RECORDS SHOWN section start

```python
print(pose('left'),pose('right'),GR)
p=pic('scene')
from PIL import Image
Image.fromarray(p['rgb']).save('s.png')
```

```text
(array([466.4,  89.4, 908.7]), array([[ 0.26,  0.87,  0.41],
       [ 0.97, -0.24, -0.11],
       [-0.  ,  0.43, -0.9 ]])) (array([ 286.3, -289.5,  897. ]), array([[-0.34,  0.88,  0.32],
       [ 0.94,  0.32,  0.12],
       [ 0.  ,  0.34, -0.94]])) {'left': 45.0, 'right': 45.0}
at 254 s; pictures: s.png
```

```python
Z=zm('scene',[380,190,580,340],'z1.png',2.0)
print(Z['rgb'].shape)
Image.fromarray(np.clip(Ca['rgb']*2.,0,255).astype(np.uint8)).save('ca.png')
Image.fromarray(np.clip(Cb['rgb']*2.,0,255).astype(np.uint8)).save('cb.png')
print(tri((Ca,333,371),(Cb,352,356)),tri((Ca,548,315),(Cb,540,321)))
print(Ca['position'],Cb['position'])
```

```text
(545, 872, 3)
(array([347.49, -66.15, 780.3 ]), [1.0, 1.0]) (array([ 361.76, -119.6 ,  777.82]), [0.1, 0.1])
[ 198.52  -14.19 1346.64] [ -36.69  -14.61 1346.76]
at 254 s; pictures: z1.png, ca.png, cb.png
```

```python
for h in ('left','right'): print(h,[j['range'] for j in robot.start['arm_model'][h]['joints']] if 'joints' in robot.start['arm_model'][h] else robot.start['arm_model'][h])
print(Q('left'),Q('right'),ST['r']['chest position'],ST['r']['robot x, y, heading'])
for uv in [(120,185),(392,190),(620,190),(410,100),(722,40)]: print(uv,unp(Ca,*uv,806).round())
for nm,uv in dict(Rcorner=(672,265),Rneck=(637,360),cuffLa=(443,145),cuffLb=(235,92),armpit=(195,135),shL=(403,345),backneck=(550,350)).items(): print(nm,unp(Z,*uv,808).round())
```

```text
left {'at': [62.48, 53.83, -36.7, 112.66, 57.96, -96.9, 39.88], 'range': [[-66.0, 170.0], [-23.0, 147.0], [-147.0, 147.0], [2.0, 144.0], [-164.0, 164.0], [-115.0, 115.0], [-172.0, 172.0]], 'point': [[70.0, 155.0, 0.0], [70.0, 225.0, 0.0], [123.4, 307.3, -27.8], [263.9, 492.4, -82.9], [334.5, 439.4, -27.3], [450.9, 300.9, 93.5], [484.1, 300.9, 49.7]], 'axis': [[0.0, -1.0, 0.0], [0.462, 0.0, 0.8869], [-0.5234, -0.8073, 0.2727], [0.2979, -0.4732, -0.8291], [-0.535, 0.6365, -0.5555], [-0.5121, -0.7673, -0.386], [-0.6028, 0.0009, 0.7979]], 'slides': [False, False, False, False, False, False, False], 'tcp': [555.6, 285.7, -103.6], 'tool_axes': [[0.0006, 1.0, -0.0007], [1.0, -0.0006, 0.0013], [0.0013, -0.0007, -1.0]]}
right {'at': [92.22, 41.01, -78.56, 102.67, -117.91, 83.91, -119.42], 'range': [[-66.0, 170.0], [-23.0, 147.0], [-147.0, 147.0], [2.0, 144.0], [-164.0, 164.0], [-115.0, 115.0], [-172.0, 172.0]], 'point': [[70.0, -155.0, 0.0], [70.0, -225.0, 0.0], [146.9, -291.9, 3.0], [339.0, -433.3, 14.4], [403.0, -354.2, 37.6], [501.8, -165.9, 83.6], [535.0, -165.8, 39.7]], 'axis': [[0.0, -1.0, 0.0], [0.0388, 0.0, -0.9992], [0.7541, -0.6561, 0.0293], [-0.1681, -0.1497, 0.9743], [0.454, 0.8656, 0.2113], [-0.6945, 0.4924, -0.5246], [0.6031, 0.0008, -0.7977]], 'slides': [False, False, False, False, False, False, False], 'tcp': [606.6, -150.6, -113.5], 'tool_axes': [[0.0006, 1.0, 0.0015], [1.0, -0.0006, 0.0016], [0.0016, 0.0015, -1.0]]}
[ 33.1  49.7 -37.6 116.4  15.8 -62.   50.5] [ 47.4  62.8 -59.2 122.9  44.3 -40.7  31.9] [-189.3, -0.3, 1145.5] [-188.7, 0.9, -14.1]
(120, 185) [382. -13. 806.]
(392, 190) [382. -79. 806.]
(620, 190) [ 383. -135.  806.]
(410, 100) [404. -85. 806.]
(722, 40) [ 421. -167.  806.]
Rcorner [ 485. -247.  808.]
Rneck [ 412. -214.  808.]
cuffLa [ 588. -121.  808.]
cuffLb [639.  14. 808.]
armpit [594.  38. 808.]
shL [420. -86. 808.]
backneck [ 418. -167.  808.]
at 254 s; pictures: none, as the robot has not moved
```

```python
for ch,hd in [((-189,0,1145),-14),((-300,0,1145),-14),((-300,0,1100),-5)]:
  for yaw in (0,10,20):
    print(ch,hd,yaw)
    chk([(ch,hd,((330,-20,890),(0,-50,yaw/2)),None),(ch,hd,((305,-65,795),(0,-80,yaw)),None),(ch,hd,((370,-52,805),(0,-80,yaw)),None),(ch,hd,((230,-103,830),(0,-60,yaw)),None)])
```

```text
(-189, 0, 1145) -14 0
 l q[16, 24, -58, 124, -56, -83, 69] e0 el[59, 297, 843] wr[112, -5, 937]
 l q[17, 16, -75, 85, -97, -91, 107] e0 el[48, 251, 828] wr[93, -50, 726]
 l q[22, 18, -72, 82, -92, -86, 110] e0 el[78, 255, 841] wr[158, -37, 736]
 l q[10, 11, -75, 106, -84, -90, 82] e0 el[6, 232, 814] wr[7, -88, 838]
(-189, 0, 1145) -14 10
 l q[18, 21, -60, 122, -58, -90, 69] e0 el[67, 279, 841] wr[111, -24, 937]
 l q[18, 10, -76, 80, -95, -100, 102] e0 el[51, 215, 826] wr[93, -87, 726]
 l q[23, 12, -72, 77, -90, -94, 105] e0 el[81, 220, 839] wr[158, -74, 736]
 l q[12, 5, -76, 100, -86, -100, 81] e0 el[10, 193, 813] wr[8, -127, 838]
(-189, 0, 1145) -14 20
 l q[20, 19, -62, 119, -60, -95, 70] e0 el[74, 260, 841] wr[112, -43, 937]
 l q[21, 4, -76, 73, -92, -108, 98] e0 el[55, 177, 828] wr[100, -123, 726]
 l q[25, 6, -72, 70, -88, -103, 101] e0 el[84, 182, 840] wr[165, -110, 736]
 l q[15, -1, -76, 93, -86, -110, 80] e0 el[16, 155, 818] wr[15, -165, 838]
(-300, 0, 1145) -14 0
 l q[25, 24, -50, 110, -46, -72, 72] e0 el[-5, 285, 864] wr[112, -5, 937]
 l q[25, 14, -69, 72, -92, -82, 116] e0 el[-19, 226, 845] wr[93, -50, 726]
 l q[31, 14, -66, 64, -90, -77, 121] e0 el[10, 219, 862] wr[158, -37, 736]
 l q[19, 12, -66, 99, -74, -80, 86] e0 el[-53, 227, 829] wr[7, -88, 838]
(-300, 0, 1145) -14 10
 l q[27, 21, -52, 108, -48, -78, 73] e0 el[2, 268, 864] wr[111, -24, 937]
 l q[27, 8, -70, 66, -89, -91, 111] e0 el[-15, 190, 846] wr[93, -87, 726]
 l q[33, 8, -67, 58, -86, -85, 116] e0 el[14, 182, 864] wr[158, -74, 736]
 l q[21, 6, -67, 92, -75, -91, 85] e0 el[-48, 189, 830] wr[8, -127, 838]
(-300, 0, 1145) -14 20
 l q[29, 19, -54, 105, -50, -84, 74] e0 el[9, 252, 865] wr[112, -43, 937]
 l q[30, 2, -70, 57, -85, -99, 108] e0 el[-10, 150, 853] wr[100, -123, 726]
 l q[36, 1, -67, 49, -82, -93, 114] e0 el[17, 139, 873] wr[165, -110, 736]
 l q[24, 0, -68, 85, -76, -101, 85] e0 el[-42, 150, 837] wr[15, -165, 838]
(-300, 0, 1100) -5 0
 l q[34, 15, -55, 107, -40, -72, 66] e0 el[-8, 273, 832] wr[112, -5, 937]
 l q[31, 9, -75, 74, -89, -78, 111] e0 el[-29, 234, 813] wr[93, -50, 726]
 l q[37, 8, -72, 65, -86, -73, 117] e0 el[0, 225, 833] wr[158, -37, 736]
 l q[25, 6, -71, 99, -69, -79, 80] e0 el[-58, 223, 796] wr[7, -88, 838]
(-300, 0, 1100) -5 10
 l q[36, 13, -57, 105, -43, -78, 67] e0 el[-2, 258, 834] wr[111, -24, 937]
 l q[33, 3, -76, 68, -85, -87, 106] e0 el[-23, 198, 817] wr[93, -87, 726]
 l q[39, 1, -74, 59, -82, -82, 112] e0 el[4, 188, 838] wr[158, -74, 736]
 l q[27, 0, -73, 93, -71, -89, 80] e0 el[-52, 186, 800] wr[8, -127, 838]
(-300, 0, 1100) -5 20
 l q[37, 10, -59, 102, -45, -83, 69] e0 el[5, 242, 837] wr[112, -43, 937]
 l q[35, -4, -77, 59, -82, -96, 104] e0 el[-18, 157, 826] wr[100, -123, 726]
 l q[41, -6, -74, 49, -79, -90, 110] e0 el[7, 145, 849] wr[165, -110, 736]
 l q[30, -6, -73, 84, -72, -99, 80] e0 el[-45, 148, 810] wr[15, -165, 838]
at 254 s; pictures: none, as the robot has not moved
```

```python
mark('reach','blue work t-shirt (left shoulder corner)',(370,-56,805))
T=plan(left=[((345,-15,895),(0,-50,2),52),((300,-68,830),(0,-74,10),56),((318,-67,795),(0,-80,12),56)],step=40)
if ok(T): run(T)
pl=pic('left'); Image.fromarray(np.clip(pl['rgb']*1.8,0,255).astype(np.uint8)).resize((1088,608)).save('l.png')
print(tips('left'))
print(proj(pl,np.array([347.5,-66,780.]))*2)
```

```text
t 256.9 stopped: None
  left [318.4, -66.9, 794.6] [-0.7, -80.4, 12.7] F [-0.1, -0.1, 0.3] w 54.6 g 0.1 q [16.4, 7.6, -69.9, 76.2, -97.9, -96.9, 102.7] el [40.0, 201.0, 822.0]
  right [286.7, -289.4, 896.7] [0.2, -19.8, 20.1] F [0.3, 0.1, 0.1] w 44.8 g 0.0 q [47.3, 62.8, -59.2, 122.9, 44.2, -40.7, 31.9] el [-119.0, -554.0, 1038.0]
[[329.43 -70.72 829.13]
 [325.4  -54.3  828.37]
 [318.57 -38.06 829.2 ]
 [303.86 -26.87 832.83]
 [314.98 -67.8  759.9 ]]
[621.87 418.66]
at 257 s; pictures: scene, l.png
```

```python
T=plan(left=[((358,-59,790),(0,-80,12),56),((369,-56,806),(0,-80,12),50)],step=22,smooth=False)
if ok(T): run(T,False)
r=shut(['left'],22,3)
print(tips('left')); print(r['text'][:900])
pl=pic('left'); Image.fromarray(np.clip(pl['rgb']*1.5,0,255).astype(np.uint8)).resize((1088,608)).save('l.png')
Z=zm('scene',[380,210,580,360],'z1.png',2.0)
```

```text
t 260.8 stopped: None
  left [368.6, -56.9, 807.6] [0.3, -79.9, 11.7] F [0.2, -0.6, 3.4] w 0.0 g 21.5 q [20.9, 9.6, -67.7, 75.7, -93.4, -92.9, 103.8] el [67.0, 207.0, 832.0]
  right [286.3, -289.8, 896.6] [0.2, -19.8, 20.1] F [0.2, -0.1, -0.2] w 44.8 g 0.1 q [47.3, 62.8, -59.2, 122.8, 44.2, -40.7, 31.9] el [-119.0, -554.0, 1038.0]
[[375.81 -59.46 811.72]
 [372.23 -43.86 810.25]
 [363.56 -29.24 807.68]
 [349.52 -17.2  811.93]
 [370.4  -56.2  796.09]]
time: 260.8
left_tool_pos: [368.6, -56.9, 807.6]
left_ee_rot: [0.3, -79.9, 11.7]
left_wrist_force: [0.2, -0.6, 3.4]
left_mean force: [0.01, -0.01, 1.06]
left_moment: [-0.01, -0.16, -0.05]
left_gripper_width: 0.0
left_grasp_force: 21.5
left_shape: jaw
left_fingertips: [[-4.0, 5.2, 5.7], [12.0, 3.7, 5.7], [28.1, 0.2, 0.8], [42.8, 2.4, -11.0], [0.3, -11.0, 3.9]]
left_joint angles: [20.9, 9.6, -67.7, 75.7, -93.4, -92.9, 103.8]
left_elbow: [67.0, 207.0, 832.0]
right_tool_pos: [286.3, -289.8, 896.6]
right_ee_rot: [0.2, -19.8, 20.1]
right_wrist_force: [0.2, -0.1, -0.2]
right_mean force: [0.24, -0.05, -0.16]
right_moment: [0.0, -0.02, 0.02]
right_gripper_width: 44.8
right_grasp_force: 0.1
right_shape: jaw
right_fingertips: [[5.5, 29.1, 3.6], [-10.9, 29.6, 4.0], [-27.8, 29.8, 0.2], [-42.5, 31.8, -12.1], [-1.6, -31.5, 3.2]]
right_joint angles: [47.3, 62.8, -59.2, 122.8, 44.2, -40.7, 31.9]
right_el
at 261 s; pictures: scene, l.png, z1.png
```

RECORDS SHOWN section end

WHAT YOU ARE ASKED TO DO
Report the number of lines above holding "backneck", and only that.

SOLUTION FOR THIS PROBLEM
2